# Direct sums and prime numbers

In my linear algebra class today, I was reminded of an episode of Code Lyoko, where Aelita gives a rather odd definition for a pair of prime numbers.

http://youtu.be/wvwSaKaz4is?t=9m41s

A pair of prime numbers occurs when their highest common denominator is one. In a principal ring, it's equivalent to the fact that their direct sum is equal to one, but of course, with a non principal factorial ring, that is not the case.

What does this even mean? Can I perform a direct sum on two integers yielding another integer that is different from regular addition?
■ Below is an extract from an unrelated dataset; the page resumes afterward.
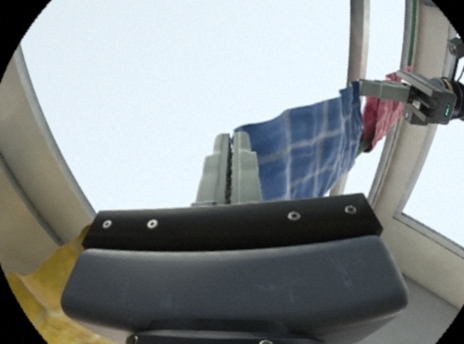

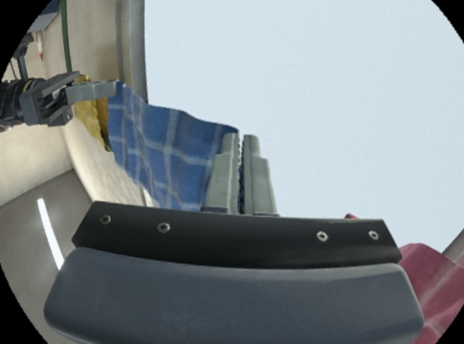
• I think it refers to direct sum of prime ideals. In a PID distinct primes are comaximal meaning $P+Q=R$ which is the same is there exists $p+q=1$ for $p\in P$ and $q\in Q$. Furthermore since a the ideal structure of a PID is in bijective correspondence of the ring, people often refer to prime ideals as just primes. – TheNumber23 Sep 20 '13 at 5:18
• At best that is not the definition of a pair of prime numbers, but of a pair of relatively prime numbers, which is a quite different condition (and which cannot be used to define prime numbers). Also one does not take a direct sum of numbers, but maybe of prime ideals or such (hard to guess from the citation). So it would be best to just forget that nonsensical phrase. – Marc van Leeuwen Sep 20 '13 at 5:25

There is a vague allusion to the fact that in a factorial ring (or more generally a gcd ring) two elements $a,b$ are relatively prime (or coprime; by definition this means thay have no non-invertible common divisors) if and only if their greatest common divisor is $1$, and that (only) in a principal ideal domain this is equivalent to being able to write $1$ as $1=sa+tb$, a sum of multiples of $a~$and$~b$. "Highest common denominator" is nonsense, born of confusion between "highest common factor" (a synonym for gretest common divisor) and "lowest common denominator".
It takes some effort to find any link with direct sums at all. It is a fact however that in modules over a principal ideal domain, the submodule of elements with $ab$-torsion (those becoming zero when multiplied by $ab$) can be decomposed as a direct sum of the submodules of elements with $a$-torsion and with $b$-torsion if $a$ and $b$ are relatively prime, and that a Bezout relation $1=sa+tb$ is instrumental in proving this.